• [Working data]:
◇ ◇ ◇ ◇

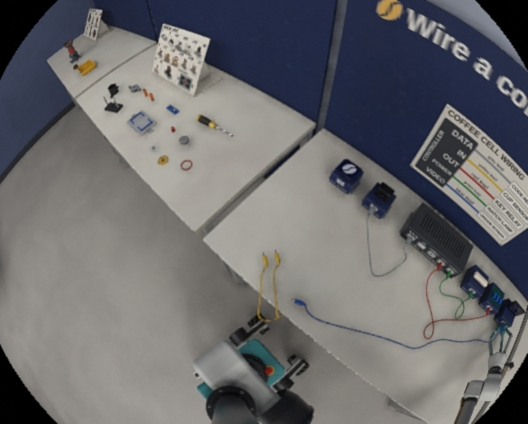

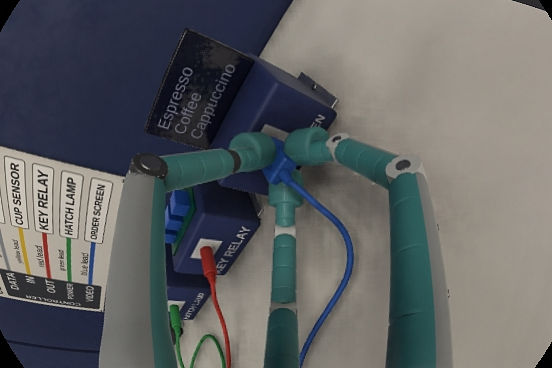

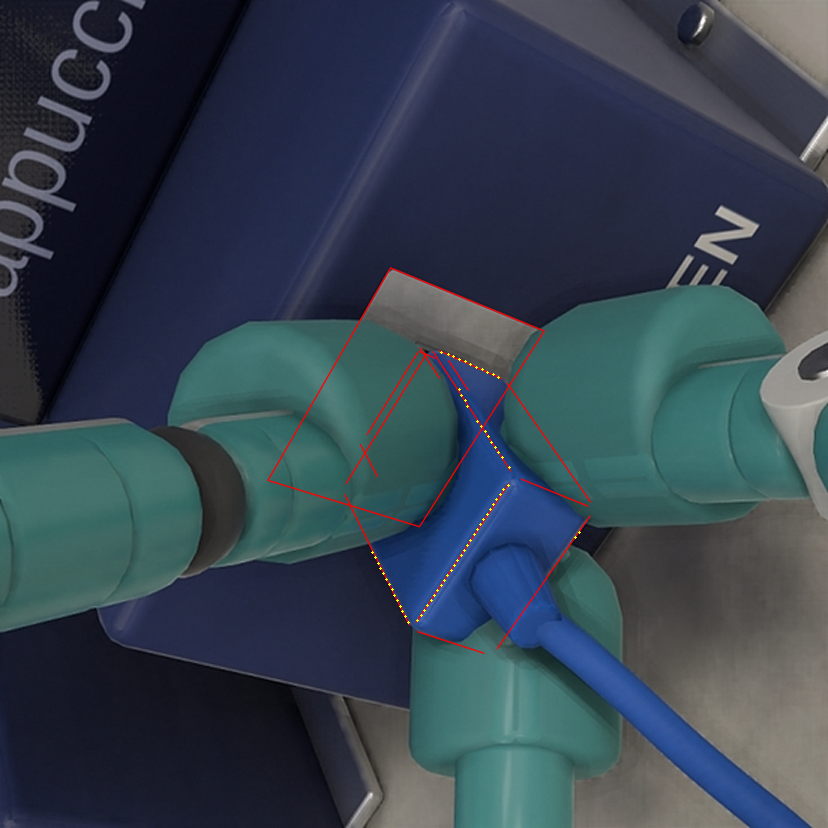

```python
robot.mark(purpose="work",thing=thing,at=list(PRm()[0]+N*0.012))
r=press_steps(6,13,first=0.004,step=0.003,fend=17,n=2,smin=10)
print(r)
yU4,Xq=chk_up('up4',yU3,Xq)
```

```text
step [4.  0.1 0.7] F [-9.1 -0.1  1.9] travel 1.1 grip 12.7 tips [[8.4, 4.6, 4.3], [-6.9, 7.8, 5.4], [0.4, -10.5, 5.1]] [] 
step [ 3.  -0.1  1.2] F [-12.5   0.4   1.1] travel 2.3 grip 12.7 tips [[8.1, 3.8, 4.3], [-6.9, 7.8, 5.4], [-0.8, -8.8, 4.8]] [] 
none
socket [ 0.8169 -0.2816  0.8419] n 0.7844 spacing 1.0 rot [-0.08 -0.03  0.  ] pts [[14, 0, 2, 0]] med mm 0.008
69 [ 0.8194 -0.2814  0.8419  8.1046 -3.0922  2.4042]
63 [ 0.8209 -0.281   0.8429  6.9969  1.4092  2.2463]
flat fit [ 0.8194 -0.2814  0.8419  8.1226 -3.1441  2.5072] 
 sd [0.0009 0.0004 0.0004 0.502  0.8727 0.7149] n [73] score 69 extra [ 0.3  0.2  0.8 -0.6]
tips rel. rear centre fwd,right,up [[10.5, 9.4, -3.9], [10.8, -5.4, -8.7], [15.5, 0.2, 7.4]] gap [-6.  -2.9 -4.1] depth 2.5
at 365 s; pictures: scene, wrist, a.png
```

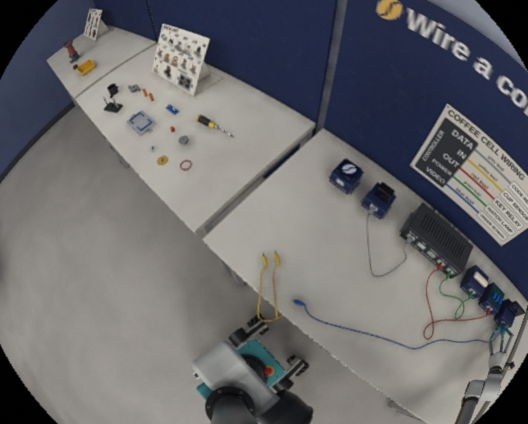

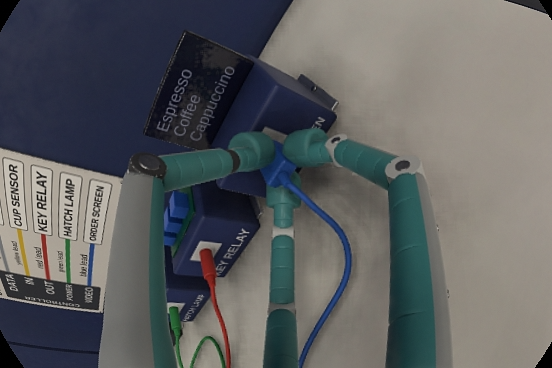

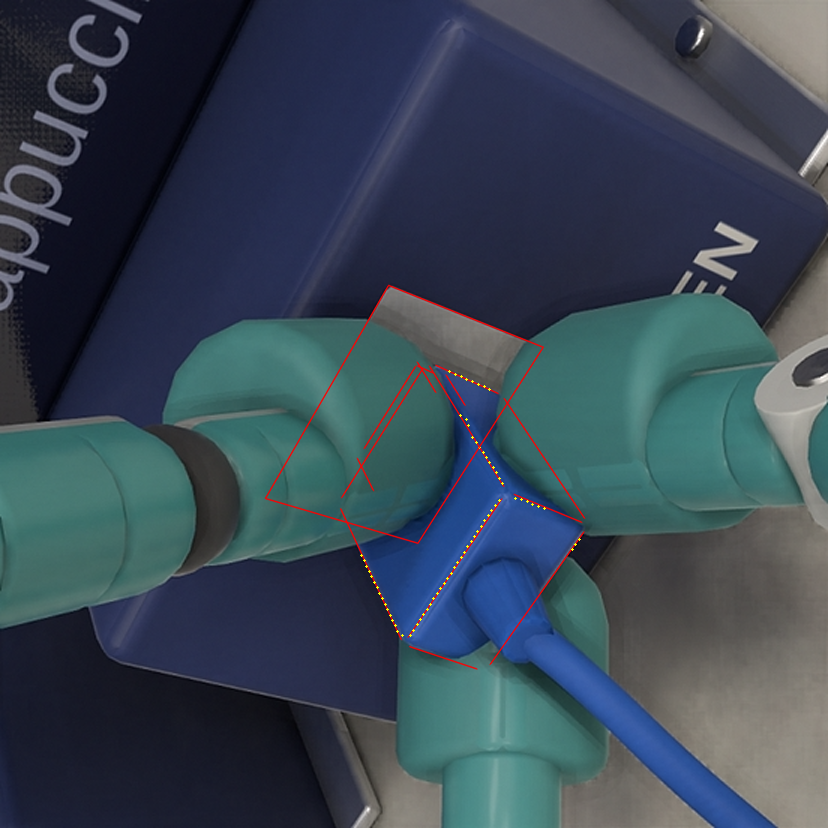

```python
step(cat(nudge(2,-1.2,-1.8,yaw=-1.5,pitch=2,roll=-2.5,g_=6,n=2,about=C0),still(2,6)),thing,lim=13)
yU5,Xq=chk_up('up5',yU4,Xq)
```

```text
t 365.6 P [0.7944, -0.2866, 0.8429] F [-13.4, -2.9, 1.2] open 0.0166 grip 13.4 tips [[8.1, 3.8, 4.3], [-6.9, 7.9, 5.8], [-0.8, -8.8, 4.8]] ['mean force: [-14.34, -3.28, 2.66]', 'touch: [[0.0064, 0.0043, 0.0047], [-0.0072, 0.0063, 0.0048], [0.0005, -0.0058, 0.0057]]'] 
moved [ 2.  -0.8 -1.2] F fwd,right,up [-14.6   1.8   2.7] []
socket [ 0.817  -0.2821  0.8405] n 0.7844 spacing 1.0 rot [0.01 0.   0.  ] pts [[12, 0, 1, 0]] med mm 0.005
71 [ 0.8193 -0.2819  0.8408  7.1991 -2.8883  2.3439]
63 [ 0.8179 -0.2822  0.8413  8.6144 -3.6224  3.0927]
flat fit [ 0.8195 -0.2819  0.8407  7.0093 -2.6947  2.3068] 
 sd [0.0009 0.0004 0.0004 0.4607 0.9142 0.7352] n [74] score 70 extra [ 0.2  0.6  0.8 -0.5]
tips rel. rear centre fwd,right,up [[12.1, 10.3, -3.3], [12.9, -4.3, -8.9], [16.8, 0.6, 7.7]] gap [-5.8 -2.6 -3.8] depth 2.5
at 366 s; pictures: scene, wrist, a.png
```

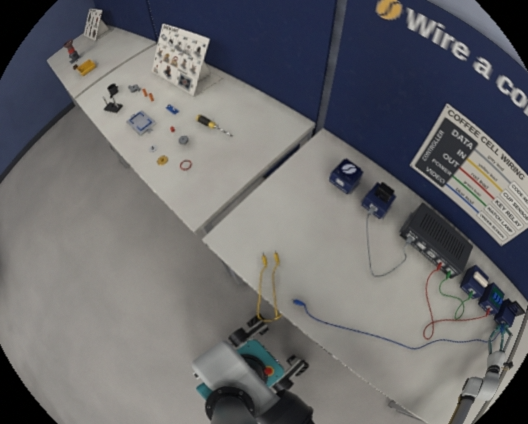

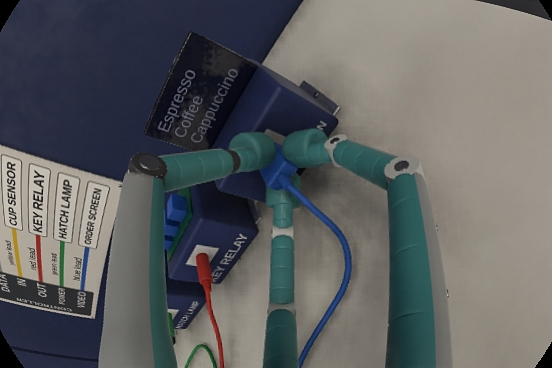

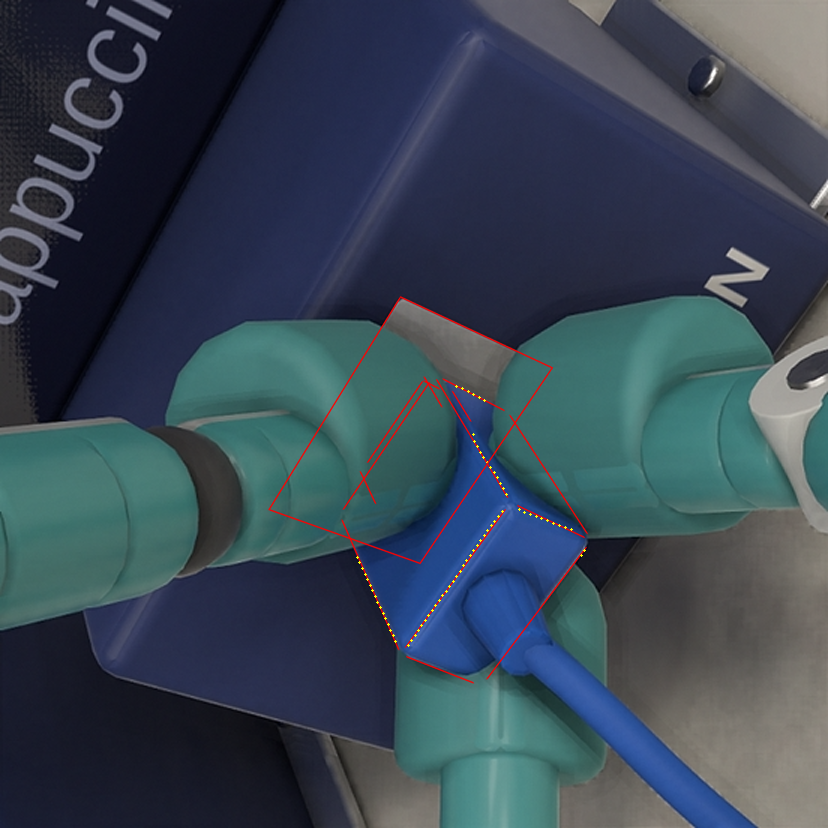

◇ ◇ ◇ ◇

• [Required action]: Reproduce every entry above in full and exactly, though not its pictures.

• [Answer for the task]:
```python
robot.mark(purpose="work",thing=thing,at=list(PRm()[0]+N*0.012))
r=press_steps(6,13,first=0.004,step=0.003,fend=17,n=2,smin=10)
print(r)
yU4,Xq=chk_up('up4',yU3,Xq)
```

```text
step [4.  0.1 0.7] F [-9.1 -0.1  1.9] travel 1.1 grip 12.7 tips [[8.4, 4.6, 4.3], [-6.9, 7.8, 5.4], [0.4, -10.5, 5.1]] [] 
step [ 3.  -0.1  1.2] F [-12.5   0.4   1.1] travel 2.3 grip 12.7 tips [[8.1, 3.8, 4.3], [-6.9, 7.8, 5.4], [-0.8, -8.8, 4.8]] [] 
none
socket [ 0.8169 -0.2816  0.8419] n 0.7844 spacing 1.0 rot [-0.08 -0.03  0.  ] pts [[14, 0, 2, 0]] med mm 0.008
69 [ 0.8194 -0.2814  0.8419  8.1046 -3.0922  2.4042]
63 [ 0.8209 -0.281   0.8429  6.9969  1.4092  2.2463]
flat fit [ 0.8194 -0.2814  0.8419  8.1226 -3.1441  2.5072] 
 sd [0.0009 0.0004 0.0004 0.502  0.8727 0.7149] n [73] score 69 extra [ 0.3  0.2  0.8 -0.6]
tips rel. rear centre fwd,right,up [[10.5, 9.4, -3.9], [10.8, -5.4, -8.7], [15.5, 0.2, 7.4]] gap [-6.  -2.9 -4.1] depth 2.5
at 365 s; pictures: scene, wrist, a.png
```




```python
step(cat(nudge(2,-1.2,-1.8,yaw=-1.5,pitch=2,roll=-2.5,g_=6,n=2,about=C0),still(2,6)),thing,lim=13)
yU5,Xq=chk_up('up5',yU4,Xq)
```

```text
t 365.6 P [0.7944, -0.2866, 0.8429] F [-13.4, -2.9, 1.2] open 0.0166 grip 13.4 tips [[8.1, 3.8, 4.3], [-6.9, 7.9, 5.8], [-0.8, -8.8, 4.8]] ['mean force: [-14.34, -3.28, 2.66]', 'touch: [[0.0064, 0.0043, 0.0047], [-0.0072, 0.0063, 0.0048], [0.0005, -0.0058, 0.0057]]'] 
moved [ 2.  -0.8 -1.2] F fwd,right,up [-14.6   1.8   2.7] []
socket [ 0.817  -0.2821  0.8405] n 0.7844 spacing 1.0 rot [0.01 0.   0.  ] pts [[12, 0, 1, 0]] med mm 0.005
71 [ 0.8193 -0.2819  0.8408  7.1991 -2.8883  2.3439]
63 [ 0.8179 -0.2822  0.8413  8.6144 -3.6224  3.0927]
flat fit [ 0.8195 -0.2819  0.8407  7.0093 -2.6947  2.3068] 
 sd [0.0009 0.0004 0.0004 0.4607 0.9142 0.7352] n [74] score 70 extra [ 0.2  0.6  0.8 -0.5]
tips rel. rear centre fwd,right,up [[12.1, 10.3, -3.3], [12.9, -4.3, -8.9], [16.8, 0.6, 7.7]] gap [-5.8 -2.6 -3.8] depth 2.5
at 366 s; pictures: scene, wrist, a.png
```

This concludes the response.